1992年にはデザートカモが販売されたが、このウッドランドカモの再発は最後の“MADE IN USA”のシーズンとなった2001年春夏のこと。90年代後半にようやくALL STARのライセンス契約を交わした日本のコンバースによる、満を持した企画だった。カタログには“83 CAMO”の表記。つまり、所有していた1983年製のカモをベースに体現している。作りが雑だったため、生地取りの都合にしても模様が不均一なのは写真の通り。その後、アジア製で何度か再販しているものの、最新の“83 CAMO”は“MADE IN JAPAN”で展開。


左_ 1983年の米国コンバース社のカタログ。同じく歴史的名品と誉れ高いマルチカラーも同年に発表された。単色が常だったALL STARの変化の年だった。
右_ 2001年の日本コンバース社のカタログ。モデル名に“83”が付いたのはこのタイミングから。当時は日本独自のデザインをUSA工場にオーダーできた。

 

近藤 コアカラーと呼ばれる定番以外はそのシーズンにしか基本的に手に入らない1足です。後悔しないように迷ったら早めの購入をオススメ致します。

 

80年代、あるはずのないジャパンメイドの功績

左から_ クラシックを感じる小ぶりな半円型のラバートゥ。 / ヒールラベルの下部は謎の“CONVERSE”。 / 60年代から変わらないアンクルパッチのデザイン。 / 80年代のインソールは四角い青字の囲みタグ。本来は枠外に“MADE IN USA”が付く。 / 内側に日本製を証明する緑字の貴重なスタンプが。

左から_ この小さなラバートゥを採用するのは日本製の証。 / 1976年から続いた白のヒールラベル。星の下の®もアイコン。 / こちらも60年代から不変なアンクルパッチデザイン。 / ALL STAR Jのインソールは赤字の囲みタグが特徴。 / グリーンの“MADE IN JAPAN”のスタンプ。左のモデルに倣って。
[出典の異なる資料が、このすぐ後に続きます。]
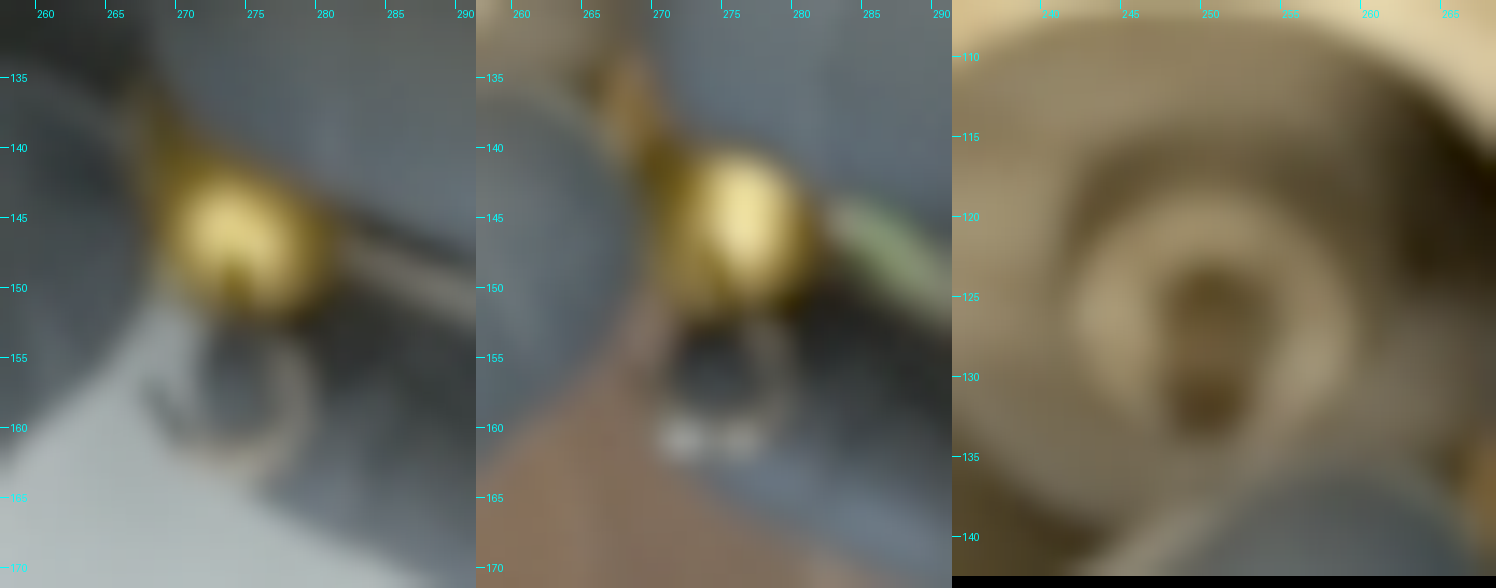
そして、“MADE IN JAPAN”のALL STARにはある一つのエピソードがある。1980年に月星化成(現ムーンスター)が米国のコンバース社と契約し、国内での販売権を取得した。ただこの時点では、基本的に輸入がほとんどで、ジャパンメイドでプロダクトの生産ができるようになるのはもう少し先の話になる。ONE STARやPRO STARなどは比較的早く久留米の工場で製造していたが、前述した通り、ALL STARのライセンス契約は90年代後期のこと。しかし、ここに日本製のALL STARがある。つま先のサイドに当て布のステッチがあることから、紛れもなく80年代製だ。中には“MADE IN JAPAN”と書かれた緑色のスタンプがあり、ヒールラベルにはあるはずの“MADE IN U.S.A”がなく、“CONVERSE”の印字が施されている。この不思議なALL STARは、どうやら米軍基地内のみで発売することを条件に日本でのプロダクションが許されたモデルだと言われている。もちろん、国内の一般流通はなかった。

改めて昨今のALL STAR Jを見ると、同じように内側に緑色のスタンプがある。この不思議な80年代をモチーフにしているからだ。ただしサイドの当て布は施されていないこと、そしてフォルムや細か
い仕様を見る限り、このもう少し後のアメリカ製ALL STARがベースになっている。しかし、“MADE IN USA”を尊ぶ時代はとうに過ぎ去ったのかもしれない。クオリティとセンスで勝負する日本製のコンバースは、確実に足元からファッションを変え、新しい時代を作っているのだ。

近藤 永遠の定番にも歴史があり、現在があります。何気なく履いてるスニーカーの歴史を探求するのも面白いのではないでしょうか?